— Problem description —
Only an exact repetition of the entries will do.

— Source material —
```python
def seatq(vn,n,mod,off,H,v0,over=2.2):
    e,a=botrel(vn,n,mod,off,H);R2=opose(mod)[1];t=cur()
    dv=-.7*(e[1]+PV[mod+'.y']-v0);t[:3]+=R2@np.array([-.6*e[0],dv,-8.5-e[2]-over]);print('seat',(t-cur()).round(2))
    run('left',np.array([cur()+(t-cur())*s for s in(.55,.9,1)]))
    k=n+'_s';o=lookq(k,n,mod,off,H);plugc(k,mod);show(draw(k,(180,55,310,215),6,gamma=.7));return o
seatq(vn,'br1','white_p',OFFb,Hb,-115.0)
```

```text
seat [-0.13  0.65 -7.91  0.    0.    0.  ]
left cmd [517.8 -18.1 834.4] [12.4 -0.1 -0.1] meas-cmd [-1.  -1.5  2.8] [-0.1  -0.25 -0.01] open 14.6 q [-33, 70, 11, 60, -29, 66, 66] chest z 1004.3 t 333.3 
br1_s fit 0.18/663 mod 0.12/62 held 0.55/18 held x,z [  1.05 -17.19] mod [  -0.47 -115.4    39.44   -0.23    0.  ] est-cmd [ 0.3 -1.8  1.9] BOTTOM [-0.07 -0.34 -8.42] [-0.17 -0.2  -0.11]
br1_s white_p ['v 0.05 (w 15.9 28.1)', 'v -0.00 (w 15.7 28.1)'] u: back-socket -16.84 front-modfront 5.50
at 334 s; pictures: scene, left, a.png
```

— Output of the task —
```python
def seatq(vn,n,mod,off,H,v0,over=2.2):
    e,a=botrel(vn,n,mod,off,H);R2=opose(mod)[1];t=cur()
    dv=-.7*(e[1]+PV[mod+'.y']-v0);t[:3]+=R2@np.array([-.6*e[0],dv,-8.5-e[2]-over]);print('seat',(t-cur()).round(2))
    run('left',np.array([cur()+(t-cur())*s for s in(.55,.9,1)]))
    k=n+'_s';o=lookq(k,n,mod,off,H);plugc(k,mod);show(draw(k,(180,55,310,215),6,gamma=.7));return o
seatq(vn,'br1','white_p',OFFb,Hb,-115.0)
```

```text
seat [-0.13  0.65 -7.91  0.    0.    0.  ]
left cmd [517.8 -18.1 834.4] [12.4 -0.1 -0.1] meas-cmd [-1.  -1.5  2.8] [-0.1  -0.25 -0.01] open 14.6 q [-33, 70, 11, 60, -29, 66, 66] chest z 1004.3 t 333.3 
br1_s fit 0.18/663 mod 0.12/62 held 0.55/18 held x,z [  1.05 -17.19] mod [  -0.47 -115.4    39.44   -0.23    0.  ] est-cmd [ 0.3 -1.8  1.9] BOTTOM [-0.07 -0.34 -8.42] [-0.17 -0.2  -0.11]
br1_s white_p ['v 0.05 (w 15.9 28.1)', 'v -0.00 (w 15.7 28.1)'] u: back-socket -16.84 front-modfront 5.50
at 334 s; pictures: scene, left, a.png
```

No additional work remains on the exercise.